Mr. Todd: You are spoiled (in general), but clearly so am I.  It’s easy to forget the reasons we’ve cheered during leaner times.  Just as it’s easy to forget the laughs at family reunions and the nice things your Grandmother wrote in your graduation card during the petty fight at Christmas over how to split up your great aunt’s will.  And I think that’s exactly the problem with this particular Rockets’ season (as well as life so very often).  We’ve allowed our expectations to define for us the meaning of success.  During the streak year no one expected anything from Carl Landry, Aaron Brooks, Scola, or, god forbid, Mike Harris (who wasn’t even on the roster) or Mutombo.  At the beginning of the season, we were all excited about the Steve Francis signing and hopeful that with a new coach Bonzi Wells might become what he had shown flashes of in Sacramento (We do always trade with the Kings! Arrgh!), and that’s why when the streak happened, especially after Yao went down, it was such a wonderful gift, because it was just that, a gift.  I remember in the playoffs the next year how you said you’d be “happy if we could get out of the first round” and how pleased we were to lose to the Lakers in seven.

But, therein, exactly lies the problem.  The relative successes of those two years created further expectations for the next two, that the team should build on them and create even more successes.  Daryl Morey manifested productive basketball players from the ether, seemingly tripping over them on the street like modeling agencies “discover” their clients working as waitresses in truck stop diners in Kansas, and now we expect him to continue to do just that, only more and better, to find us a “star” wandering the River Walk in San Antonio (maybe that’s a bad analogy) or hanging out in a bar on 6th Street.  Imagine what the team would have looked like in 06-07 without both Yao and T-Mac, because that’s where we are.  I’m not convinced that Luther Head, Juwan Howard, Rafer, Shane, and Chuck could win more games than the Cavs this season, maybe, but maybe not.  Our expectations can create disappointment, and, being that expectations are often based on the events of the past and not always the circumstances of the present, that disappointment can sometimes be a little unfair. 
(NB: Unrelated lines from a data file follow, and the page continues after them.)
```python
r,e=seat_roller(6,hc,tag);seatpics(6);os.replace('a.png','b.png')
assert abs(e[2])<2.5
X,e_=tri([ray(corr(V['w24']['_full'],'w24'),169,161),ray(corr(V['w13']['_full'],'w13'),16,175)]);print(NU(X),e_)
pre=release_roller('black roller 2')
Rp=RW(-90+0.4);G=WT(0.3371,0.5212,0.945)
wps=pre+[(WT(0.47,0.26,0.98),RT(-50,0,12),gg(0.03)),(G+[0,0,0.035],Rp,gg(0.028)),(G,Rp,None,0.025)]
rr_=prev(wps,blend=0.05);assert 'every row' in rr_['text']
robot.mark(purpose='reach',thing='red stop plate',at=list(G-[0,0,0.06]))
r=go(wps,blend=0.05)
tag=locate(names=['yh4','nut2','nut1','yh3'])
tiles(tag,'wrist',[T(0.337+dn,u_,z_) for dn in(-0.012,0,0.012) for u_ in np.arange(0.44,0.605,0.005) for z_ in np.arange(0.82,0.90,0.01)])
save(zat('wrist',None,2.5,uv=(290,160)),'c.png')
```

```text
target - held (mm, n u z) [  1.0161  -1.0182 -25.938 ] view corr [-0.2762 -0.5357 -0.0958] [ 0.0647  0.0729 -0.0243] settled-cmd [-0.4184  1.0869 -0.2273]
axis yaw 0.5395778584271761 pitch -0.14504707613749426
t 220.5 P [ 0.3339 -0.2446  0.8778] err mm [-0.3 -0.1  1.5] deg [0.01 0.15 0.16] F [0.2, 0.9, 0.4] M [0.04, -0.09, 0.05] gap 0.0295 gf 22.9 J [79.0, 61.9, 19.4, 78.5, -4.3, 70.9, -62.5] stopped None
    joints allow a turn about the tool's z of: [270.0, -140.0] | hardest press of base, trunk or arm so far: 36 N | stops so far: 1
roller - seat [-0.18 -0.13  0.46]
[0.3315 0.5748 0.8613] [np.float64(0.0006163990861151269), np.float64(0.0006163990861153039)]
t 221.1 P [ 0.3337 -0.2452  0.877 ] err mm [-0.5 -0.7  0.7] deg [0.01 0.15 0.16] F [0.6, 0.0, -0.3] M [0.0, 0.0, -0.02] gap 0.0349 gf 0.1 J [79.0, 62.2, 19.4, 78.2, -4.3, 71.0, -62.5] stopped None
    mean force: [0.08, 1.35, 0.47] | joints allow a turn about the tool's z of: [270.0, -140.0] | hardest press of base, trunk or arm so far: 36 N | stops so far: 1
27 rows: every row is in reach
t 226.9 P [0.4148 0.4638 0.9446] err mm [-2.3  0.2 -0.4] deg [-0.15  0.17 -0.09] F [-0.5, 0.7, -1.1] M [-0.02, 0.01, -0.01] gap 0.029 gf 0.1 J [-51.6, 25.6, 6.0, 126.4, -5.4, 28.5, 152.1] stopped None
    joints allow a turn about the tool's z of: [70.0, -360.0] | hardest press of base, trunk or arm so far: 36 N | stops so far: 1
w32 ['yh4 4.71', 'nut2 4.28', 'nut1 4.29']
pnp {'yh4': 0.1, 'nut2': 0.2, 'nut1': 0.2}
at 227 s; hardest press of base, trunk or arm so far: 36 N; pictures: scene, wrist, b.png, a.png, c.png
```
Mr. Mustafa: But Leslie Alexander and Daryl Morey are not Dan Gilbert, and they would not have allowed a cluster**** like the Cavs to have ever taken place here. My expectations, and many fans’, are based on what this roster was supposed to be able to achieve and what this front office can do to rebuild. I have not lost the faith, brother (I feel more Hulk-Hogan than pious when I write that). I still think this team possesses the requisite things to turn into something currently; I enter every season expecting greatness because that’s what I expect out of the things I trust and love, and this organization has consistently earned those from this fanbase, as much as multi-billion dollar corporations that incessantly ask for fans’ money can be trusted or loved. This discussion around the reasons for fandom neglected the idea of competence, and even professionalism, prime reasons I’ve found it hard not to believe in Houston entering these seasons and prior to trade deadlines. I agree that this team could not have been prepared for all of its losses, both record and personnel-wise, and should not be expected to build directly off of the success of the last two years, but that does not justify inertia. This front office still has the faith of its fans and, therefore, its expectations; who or what else will lead us to the promised land?